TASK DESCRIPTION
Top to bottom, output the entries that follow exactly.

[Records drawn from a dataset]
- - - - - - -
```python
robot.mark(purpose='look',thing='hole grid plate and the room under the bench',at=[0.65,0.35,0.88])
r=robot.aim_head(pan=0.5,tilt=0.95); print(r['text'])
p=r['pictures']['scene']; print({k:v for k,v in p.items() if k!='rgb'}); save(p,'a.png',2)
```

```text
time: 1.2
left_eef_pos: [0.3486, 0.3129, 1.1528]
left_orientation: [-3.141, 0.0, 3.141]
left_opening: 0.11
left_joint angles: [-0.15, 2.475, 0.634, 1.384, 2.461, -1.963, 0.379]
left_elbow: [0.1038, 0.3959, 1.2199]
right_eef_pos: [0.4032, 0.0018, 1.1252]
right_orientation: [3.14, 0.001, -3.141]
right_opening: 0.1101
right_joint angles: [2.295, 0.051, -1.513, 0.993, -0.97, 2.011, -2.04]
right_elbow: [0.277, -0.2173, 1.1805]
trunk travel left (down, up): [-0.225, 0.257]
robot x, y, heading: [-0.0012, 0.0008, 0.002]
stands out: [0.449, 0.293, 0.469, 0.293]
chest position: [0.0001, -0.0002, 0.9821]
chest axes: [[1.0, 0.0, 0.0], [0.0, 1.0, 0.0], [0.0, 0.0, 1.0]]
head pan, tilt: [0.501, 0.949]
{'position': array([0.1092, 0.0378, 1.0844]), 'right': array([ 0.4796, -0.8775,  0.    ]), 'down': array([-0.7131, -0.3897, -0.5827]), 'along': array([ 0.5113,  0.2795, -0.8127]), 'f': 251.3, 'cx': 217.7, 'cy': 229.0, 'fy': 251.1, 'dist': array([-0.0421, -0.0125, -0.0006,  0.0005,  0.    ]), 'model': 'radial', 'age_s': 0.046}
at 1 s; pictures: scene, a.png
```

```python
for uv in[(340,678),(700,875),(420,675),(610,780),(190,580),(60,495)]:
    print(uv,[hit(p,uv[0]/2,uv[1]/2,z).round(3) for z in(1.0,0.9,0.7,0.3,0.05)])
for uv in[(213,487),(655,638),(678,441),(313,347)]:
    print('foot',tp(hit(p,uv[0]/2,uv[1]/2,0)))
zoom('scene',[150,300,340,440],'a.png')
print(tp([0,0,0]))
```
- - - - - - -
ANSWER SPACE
```python
robot.mark(purpose='look',thing='hole grid plate and the room under the bench',at=[0.65,0.35,0.88])
r=robot.aim_head(pan=0.5,tilt=0.95); print(r['text'])
p=r['pictures']['scene']; print({k:v for k,v in p.items() if k!='rgb'}); save(p,'a.png',2)
```

```text
time: 1.2
left_eef_pos: [0.3486, 0.3129, 1.1528]
left_orientation: [-3.141, 0.0, 3.141]
left_opening: 0.11
left_joint angles: [-0.15, 2.475, 0.634, 1.384, 2.461, -1.963, 0.379]
left_elbow: [0.1038, 0.3959, 1.2199]
right_eef_pos: [0.4032, 0.0018, 1.1252]
right_orientation: [3.14, 0.001, -3.141]
right_opening: 0.1101
right_joint angles: [2.295, 0.051, -1.513, 0.993, -0.97, 2.011, -2.04]
right_elbow: [0.277, -0.2173, 1.1805]
trunk travel left (down, up): [-0.225, 0.257]
robot x, y, heading: [-0.0012, 0.0008, 0.002]
stands out: [0.449, 0.293, 0.469, 0.293]
chest position: [0.0001, -0.0002, 0.9821]
chest axes: [[1.0, 0.0, 0.0], [0.0, 1.0, 0.0], [0.0, 0.0, 1.0]]
head pan, tilt: [0.501, 0.949]
{'position': array([0.1092, 0.0378, 1.0844]), 'right': array([ 0.4796, -0.8775,  0.    ]), 'down': array([-0.7131, -0.3897, -0.5827]), 'along': array([ 0.5113,  0.2795, -0.8127]), 'f': 251.3, 'cx': 217.7, 'cy': 229.0, 'fy': 251.1, 'dist': array([-0.0421, -0.0125, -0.0006,  0.0005,  0.    ]), 'model': 'radial', 'age_s': 0.046}
at 1 s; pictures: scene, a.png
```

```python
for uv in[(340,678),(700,875),(420,675),(610,780),(190,580),(60,495)]:
    print(uv,[hit(p,uv[0]/2,uv[1]/2,z).round(3) for z in(1.0,0.9,0.7,0.3,0.05)])
for uv in[(213,487),(655,638),(678,441),(313,347)]:
    print('foot',tp(hit(p,uv[0]/2,uv[1]/2,0)))
zoom('scene',[150,300,340,440],'a.png')
print(tp([0,0,0]))
```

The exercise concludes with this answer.